The American Dream was spawned in the afterglow of the Enlightenment more than two centuries ago, at the dawn of the modern market economy and nation-state era. Enlightenment philosophers painted a new picture of human nature more in line with the new market forces that were promising a qualitative uplift in the standard of living of human beings. For 1500 years, during the feudal and medieval periods, the Church's dark view of human nature prevailed. Christian theologians exclaimed that babies are born depraved and in sin, and that personal salvation must await them in the next world with Christ. The Enlightenment philosophers views were a breath of fresh air, promising that market forces, if left unhindered by government, would guarantee every person the opportunity to improve his or her station in life. John Locke, Adam Smith, René Descartes, Marquis de Condorcet and other Enlightenment sages were of the belief that human beings were, by nature, materialistic, self-interested, and driven by the biological urge to be propertied, autonomous, independent and self-sufficient, and sovereign over their own domain.

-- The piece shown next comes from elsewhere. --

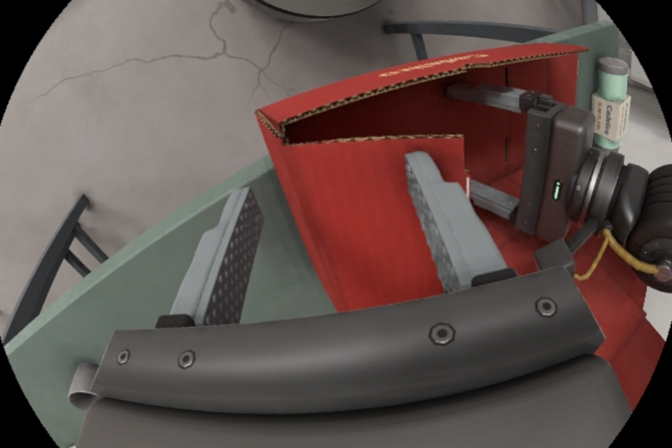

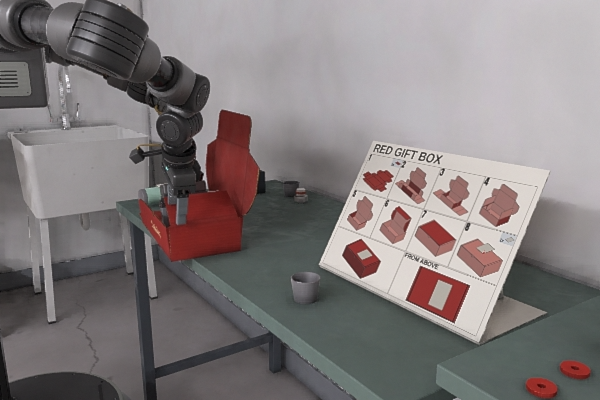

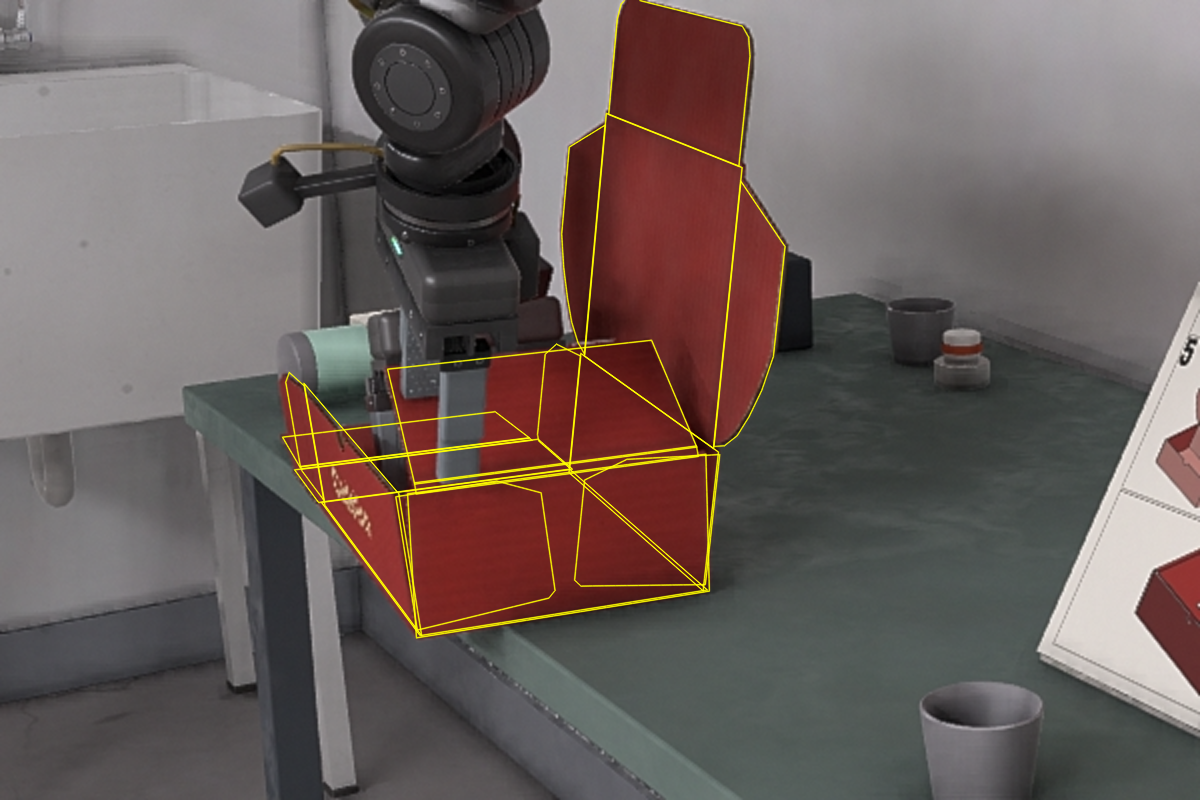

Today, that dream is still fiercely championed by libertarian ideologues and tea party populists. Their increasingly shrill defense of the American Dream, however, seems almost panic stricken in tone, suggesting a desperate effort to hold on to a belief that may, in fact, be passing away.

How else do we account for the fact that the public discourse is becoming so ugly of late? The populist backlash against big government represents more than just a clash over legislative priorities. The opposition to a government stimulus to jumpstart an ailing economy, the reluctance to adopt universal health care, and the growing denial of human induced climate change speak to a deeper sense of apprehension and foreboding. Granted, there are legitimate concerns one might raise to each of these public policy issues. My sense however, is that there is something more profound taking place under the surface, a feeling, particularly among an older generation of Americans, that the American Dream is in jeopardy and, with it, our way of life.